What Happened
UC Berkeley’s SpaceCAL 3D printer has successfully demonstrated volumetric 3D printing using computed axial lithography (CAL) technology in orbit, marking a pioneering achievement in additive manufacturing beyond Earth. Detailed in a 3Dnatives report, this marks a significant proof of concept for space-based volumetric printing and the first successful operation of CAL technology in microgravity.
Why It Matters
The success of SpaceCAL’s volumetric printing in orbit is a major milestone for additive manufacturing and space exploration. Traditional 3D printing methods rely on layer-by-layer deposition, which can be slow and limited in complex geometries, especially in microgravity environments where material handling is challenging. Computed axial lithography’s volumetric approach cures entire 3D objects simultaneously inside a photosensitive resin by projecting light patterns from multiple angles, enabling faster, more complex, and high-resolution prints.
Bringing CAL to orbit opens possibilities for in-space manufacturing of tools, components, and prototypes on demand, reducing the need for resupply missions and enabling long-duration missions with greater autonomy. This technology could revolutionize spacecraft maintenance, habitat construction, and scientific instrumentation in space.
Technical Context
Computed axial lithography (CAL) is a volumetric 3D printing technique that differs fundamentally from conventional additive manufacturing. Instead of building objects layer-by-layer, CAL uses a rotating container of photosensitive resin illuminated by a sequence of 2D light patterns from multiple angles. The cumulative light exposure solidifies the resin in the shape of the desired 3D object simultaneously, allowing for rapid fabrication without the mechanical constraints of layering.
SpaceCAL adapts this technology for microgravity conditions, which introduces unique challenges such as resin containment, uniform rotation, and precise light projection in a weightless environment. The UC Berkeley team engineered a system that maintains resin stability and optical precision despite the absence of gravity, demonstrating the viability of volumetric printing beyond Earth.
While the exact technical specifications and print resolutions achieved by SpaceCAL have not been fully disclosed, the successful prints confirm that the core principles of CAL translate well to orbit. This success suggests that volumetric printing can overcome some limitations of traditional 3D printing in space, such as print speed and mechanical complexity.
Near-term Prediction Model
SpaceCAL’s demonstration positions volumetric 3D printing technology at the cusp of transitioning from research and development into pilot deployment for space applications. Over the next 12 to 24 months, we can expect further refinement of the technology to improve print resolution, expand material compatibility, and validate long-term operational stability in orbit.

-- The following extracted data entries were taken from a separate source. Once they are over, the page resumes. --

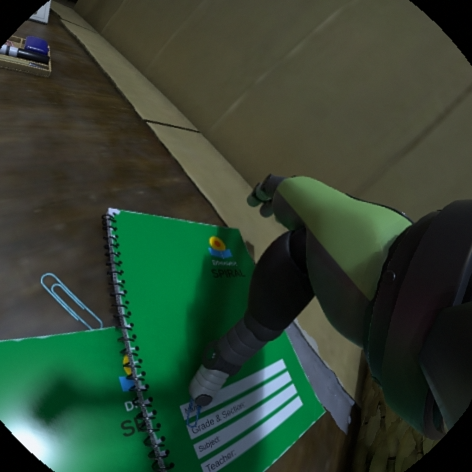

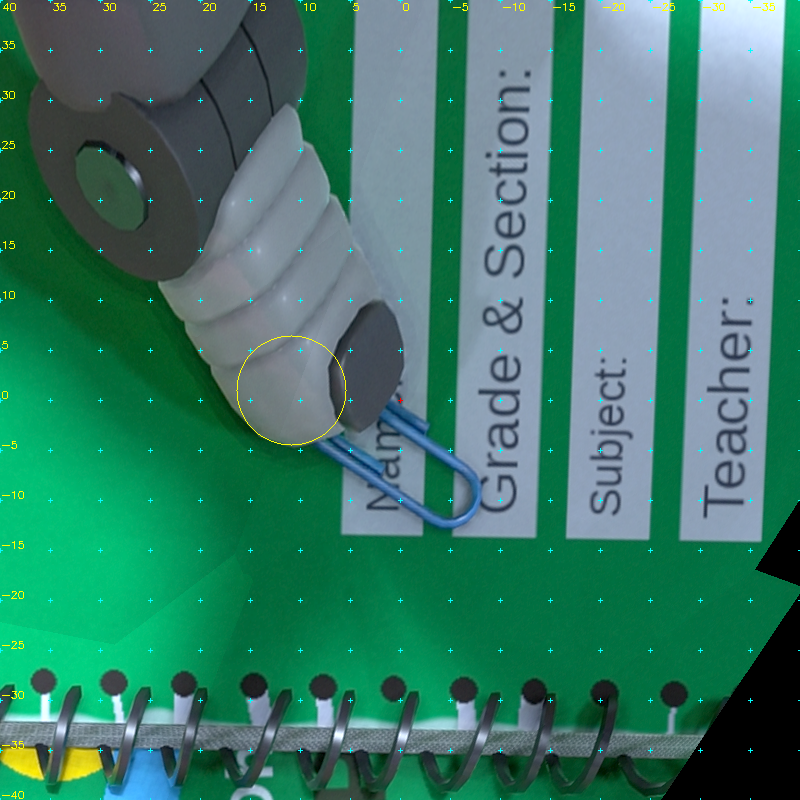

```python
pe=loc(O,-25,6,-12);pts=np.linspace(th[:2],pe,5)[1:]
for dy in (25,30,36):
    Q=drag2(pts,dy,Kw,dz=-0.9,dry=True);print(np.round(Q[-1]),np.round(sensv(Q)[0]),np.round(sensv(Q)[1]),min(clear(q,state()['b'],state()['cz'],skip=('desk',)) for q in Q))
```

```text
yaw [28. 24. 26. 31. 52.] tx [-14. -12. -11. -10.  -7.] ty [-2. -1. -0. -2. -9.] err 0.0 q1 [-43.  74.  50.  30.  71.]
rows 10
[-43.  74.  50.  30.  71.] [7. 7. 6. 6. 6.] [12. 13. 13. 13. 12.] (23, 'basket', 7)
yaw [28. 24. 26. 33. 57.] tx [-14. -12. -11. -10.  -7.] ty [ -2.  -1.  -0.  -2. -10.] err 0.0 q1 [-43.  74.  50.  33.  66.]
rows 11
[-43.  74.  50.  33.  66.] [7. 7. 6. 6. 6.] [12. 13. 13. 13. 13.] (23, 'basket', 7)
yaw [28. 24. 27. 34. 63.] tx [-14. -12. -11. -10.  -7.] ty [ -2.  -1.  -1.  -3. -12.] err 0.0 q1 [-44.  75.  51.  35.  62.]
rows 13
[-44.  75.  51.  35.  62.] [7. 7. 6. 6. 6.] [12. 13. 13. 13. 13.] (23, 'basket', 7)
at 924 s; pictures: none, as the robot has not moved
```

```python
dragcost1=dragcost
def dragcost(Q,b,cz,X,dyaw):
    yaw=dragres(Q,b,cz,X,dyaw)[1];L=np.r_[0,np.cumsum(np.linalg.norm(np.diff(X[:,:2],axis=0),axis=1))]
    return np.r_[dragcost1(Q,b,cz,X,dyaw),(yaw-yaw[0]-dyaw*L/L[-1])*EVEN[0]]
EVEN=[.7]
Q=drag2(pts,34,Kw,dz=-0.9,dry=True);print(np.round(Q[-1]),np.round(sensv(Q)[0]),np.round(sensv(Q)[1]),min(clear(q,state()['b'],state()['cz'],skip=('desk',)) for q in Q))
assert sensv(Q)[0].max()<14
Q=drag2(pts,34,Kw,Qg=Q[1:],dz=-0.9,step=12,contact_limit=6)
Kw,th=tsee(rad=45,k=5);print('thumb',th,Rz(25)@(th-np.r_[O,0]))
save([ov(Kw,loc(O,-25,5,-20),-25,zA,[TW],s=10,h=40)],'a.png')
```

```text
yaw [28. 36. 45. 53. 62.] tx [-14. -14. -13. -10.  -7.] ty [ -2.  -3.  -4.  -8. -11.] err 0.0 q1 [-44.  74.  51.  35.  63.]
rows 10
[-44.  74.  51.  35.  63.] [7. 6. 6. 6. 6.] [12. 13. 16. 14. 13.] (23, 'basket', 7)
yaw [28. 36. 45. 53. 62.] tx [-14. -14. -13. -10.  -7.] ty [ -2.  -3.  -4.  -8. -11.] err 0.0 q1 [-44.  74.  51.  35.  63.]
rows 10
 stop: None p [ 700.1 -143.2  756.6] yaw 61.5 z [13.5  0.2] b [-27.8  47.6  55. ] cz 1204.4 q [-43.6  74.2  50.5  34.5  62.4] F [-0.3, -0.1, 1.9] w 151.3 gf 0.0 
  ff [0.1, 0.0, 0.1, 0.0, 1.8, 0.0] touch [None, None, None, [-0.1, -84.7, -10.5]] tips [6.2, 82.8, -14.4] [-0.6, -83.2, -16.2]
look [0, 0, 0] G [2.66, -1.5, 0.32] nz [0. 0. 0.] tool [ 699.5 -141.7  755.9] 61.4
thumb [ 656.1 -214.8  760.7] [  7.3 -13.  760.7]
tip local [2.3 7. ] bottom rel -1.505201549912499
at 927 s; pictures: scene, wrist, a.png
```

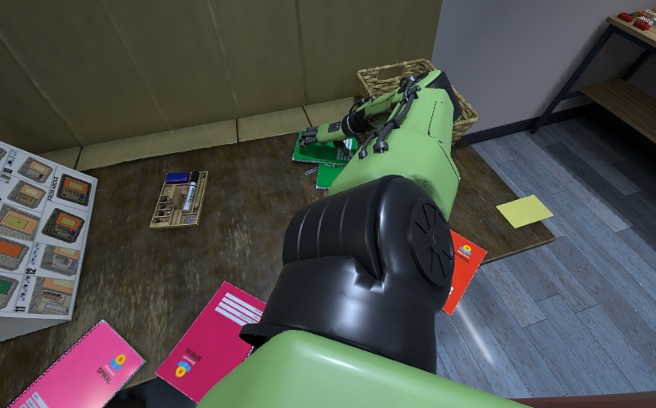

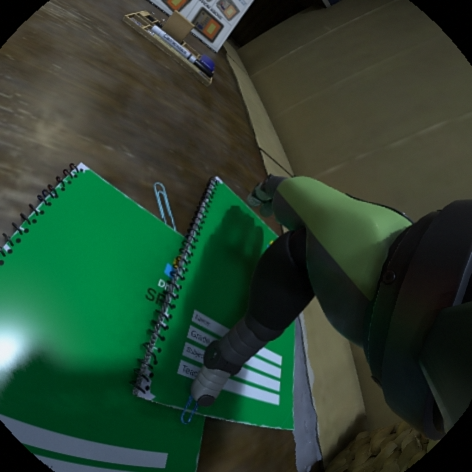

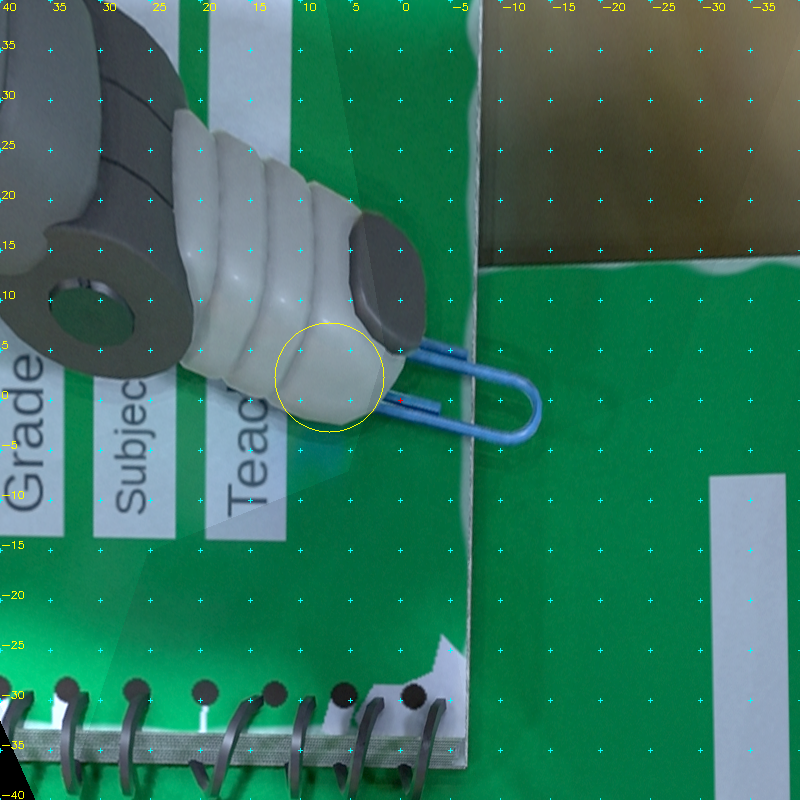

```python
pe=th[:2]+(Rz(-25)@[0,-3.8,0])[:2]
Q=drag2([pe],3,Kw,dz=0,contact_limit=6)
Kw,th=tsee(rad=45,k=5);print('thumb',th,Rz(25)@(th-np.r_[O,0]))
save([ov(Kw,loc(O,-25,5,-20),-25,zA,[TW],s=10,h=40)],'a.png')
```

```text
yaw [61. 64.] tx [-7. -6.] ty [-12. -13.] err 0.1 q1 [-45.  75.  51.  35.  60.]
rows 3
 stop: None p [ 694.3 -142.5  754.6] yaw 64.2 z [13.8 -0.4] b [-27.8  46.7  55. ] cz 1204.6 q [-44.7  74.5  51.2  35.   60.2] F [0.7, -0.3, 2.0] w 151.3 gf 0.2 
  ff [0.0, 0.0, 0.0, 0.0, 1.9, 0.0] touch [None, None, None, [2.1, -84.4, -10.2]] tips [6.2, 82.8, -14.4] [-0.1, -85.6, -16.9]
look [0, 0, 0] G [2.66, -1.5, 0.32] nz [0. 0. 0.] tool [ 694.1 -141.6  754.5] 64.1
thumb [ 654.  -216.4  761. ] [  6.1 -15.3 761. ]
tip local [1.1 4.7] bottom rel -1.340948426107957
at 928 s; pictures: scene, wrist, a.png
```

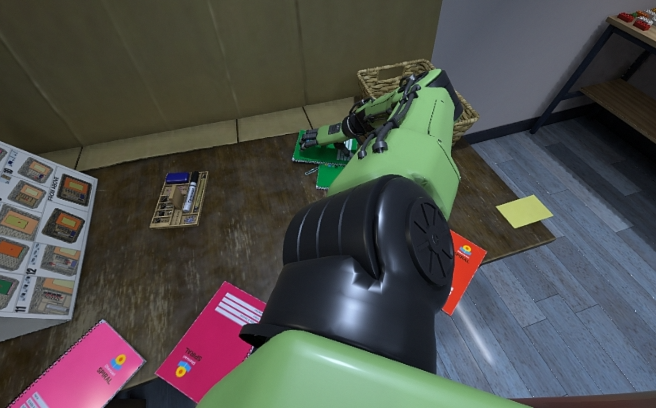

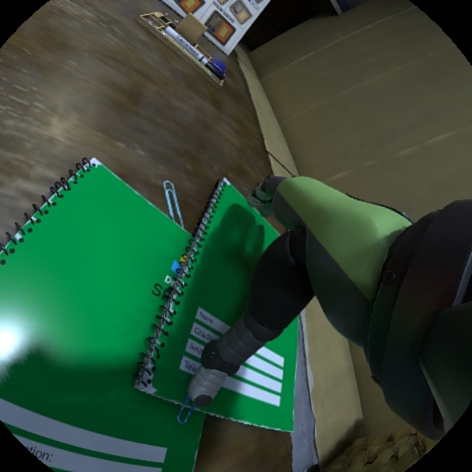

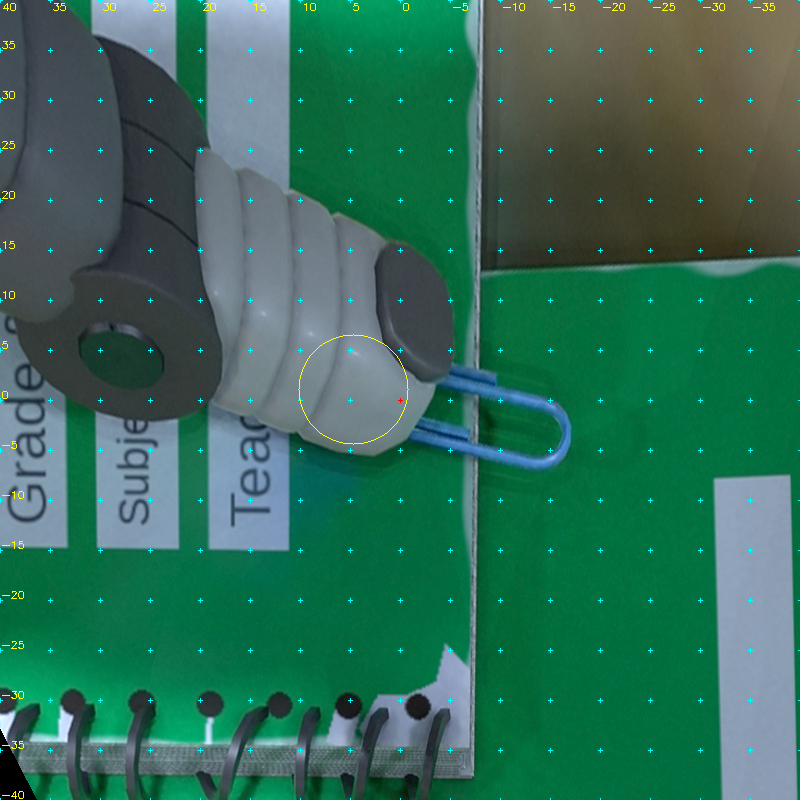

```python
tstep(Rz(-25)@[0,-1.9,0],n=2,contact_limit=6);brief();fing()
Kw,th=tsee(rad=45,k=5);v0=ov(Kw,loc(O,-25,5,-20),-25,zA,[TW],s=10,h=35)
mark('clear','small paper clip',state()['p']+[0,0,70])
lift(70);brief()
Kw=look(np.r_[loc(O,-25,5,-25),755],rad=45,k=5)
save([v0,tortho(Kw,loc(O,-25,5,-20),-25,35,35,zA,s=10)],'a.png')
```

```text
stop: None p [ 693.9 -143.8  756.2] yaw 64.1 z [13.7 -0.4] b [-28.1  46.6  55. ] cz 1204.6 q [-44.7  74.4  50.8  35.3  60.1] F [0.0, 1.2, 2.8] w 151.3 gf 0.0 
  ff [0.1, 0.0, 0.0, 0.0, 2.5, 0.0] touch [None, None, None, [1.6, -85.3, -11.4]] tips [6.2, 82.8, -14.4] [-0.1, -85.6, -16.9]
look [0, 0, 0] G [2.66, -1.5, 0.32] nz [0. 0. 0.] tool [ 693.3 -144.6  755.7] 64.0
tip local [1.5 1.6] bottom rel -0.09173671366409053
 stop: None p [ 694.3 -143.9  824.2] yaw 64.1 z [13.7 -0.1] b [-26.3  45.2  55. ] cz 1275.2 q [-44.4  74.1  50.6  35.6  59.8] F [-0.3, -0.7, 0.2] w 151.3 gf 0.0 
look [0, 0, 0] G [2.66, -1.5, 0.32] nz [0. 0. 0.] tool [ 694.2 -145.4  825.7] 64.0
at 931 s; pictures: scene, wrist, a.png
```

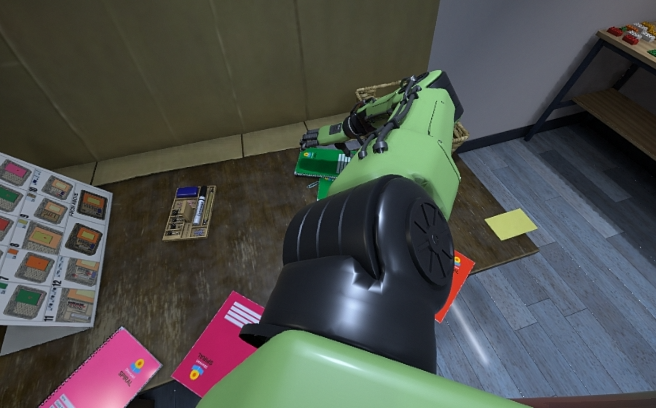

Commercial adoption in terrestrial industries like biomedical devices, microfluidics, and rapid prototyping may accelerate as CAL systems become more compact and cost-effective, benefiting from lessons learned in space adaptations. However, widespread commercial use in space manufacturing will require integration with spacecraft systems and supply chains, which could take 3 to 5 years to mature.
What to Watch
- Announcements of enhanced SpaceCAL missions or follow-up payloads deploying improved volumetric printers in orbit.
- Research publications detailing print quality, material properties, and operational challenges encountered during the SpaceCAL mission.
- Development of new photosensitive resin formulations optimized for space-based volumetric printing.
- Collaborations between space agencies and industry players aiming to commercialize volumetric printing for in-space manufacturing.
- Potential terrestrial applications emerging from space-hardened CAL technology adaptations.
In conclusion, UC Berkeley’s SpaceCAL printer has successfully demonstrated the promise of computed axial lithography in orbit, advancing volumetric 3D printing technology into a new frontier. While many technical details remain to be disclosed and challenges to overcome, this achievement lays foundational groundwork for autonomous manufacturing in space and novel volumetric printing applications on Earth.